Original Project Proposal

This project will endow a team of outdoors robots with cooperative navigation capabilities, so as to demonstrate the ability of the robots to act individually and cooperatively in search and rescue-like operation scenarios. Search and Rescue (SAR) operations are a challenging application for Robotics since, due to their nature, they naturally foster advances in Artificial Vision, Navigation in outdoors unstructured environments, Distributed Artificial Intelligence and Intelligent Control.

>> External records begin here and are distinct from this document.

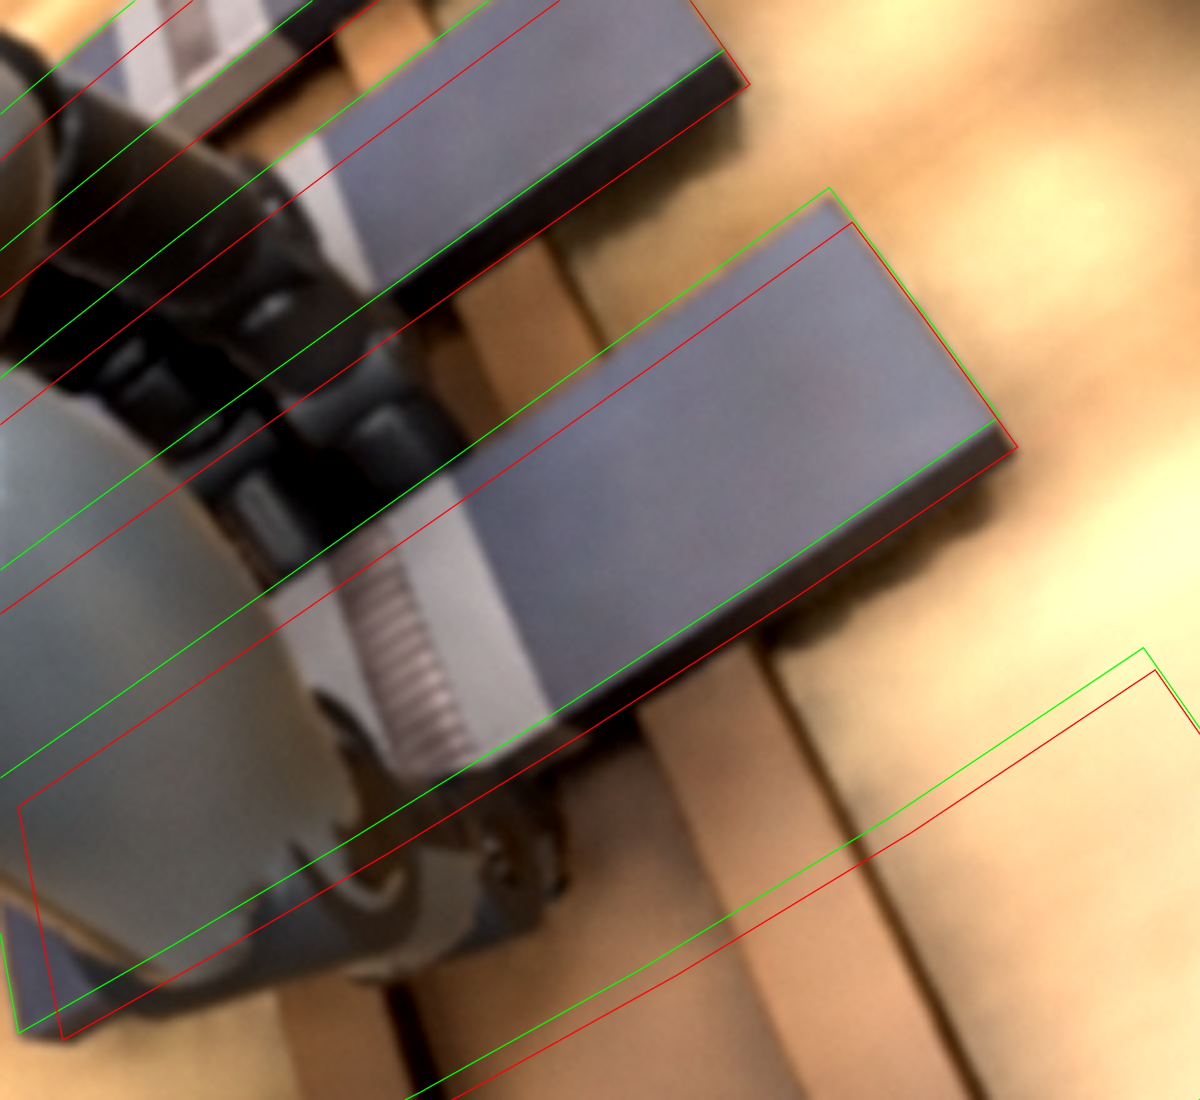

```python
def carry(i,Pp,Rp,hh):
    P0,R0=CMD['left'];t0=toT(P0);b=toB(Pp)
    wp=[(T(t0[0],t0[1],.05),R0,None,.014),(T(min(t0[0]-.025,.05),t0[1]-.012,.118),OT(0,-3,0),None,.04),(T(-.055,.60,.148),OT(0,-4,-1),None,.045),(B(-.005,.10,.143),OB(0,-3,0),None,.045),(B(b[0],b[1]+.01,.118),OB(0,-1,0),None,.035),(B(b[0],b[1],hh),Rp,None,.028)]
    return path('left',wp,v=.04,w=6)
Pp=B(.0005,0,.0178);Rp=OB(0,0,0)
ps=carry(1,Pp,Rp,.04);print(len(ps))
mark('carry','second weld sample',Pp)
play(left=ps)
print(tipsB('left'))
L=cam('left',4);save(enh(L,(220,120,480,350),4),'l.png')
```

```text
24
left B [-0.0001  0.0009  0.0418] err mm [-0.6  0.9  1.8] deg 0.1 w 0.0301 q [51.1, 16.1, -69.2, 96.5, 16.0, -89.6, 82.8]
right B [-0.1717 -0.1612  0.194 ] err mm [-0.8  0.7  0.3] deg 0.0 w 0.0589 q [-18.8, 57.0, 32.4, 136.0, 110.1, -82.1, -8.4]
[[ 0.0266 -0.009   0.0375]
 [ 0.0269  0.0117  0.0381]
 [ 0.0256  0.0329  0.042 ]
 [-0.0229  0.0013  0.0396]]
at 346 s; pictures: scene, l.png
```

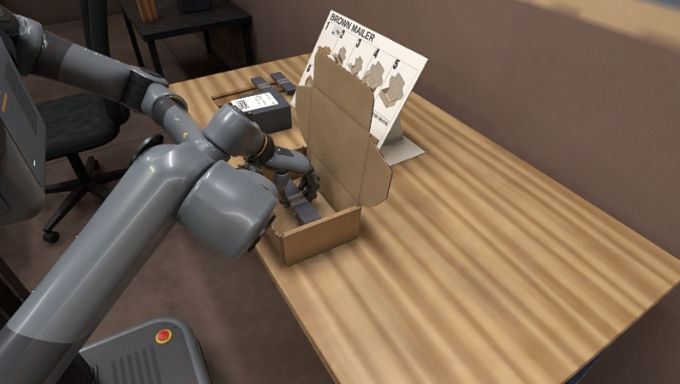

The long-term objectives of the project consist of applications to SAR under large-scale catastrophe scenarios, namely after an earthquake. However, the current proposal is focused on the first steps towards the long-term goal and, as such, it refers to simpler scenarios and is based on some simplifying hypotheses, such as daylight operation and pre-planned robotic tasks. Also, the robotic team will include only 2 robots, purposively made heterogeneous, both regarding the functional, hardware and software architectures: one wheeled and one legged mobile robot. Wheeled robots are generally faster and have a payload larger than legged robots. Nevertheless, the latter have greater mobility within SAR scenarios. Therefore, each type of robot can be assigned tasks with different requirements under SAR operations.

The following is a list of problems that will be addressed and, at least partially, solved during the current project:

The project work plan is divided in 5 tasks. During Task 1, the functional architecture and its relationship with the software and hardware architectures will be specified. After this step, more detailed design requirements will be established, with special emphasis on navigation. Task 2 will consist of specifying, integrating and assessing the hardware and software to be used to demonstrate the project results, mainly the 2 robots, their sensors and actuators. This will have an impact on Task 1 definition of design requirements, as those are constrained by the equipment technical specifications. Therefore, the 2 tasks run in parallel. Tasks 3 and 4 cover the most relevant short-term project objectives, since they will handle individual and team navigation. Different approaches to navigation will be compared, such as world-based, sensor-based and topological navigation. GPS, gyroscopes, accelerometers, vision and laser-based sensors will be used for this purpose. Cooperative navigation will be modeled as a hybrid system. Project results will be demonstrated and assessed during Task 5, at the end of the work plan, through an application to a simplified SAR-like outdoors scenario. Special attention will be taken to the sub-systems integration under this task.


SRI/32546/99-00.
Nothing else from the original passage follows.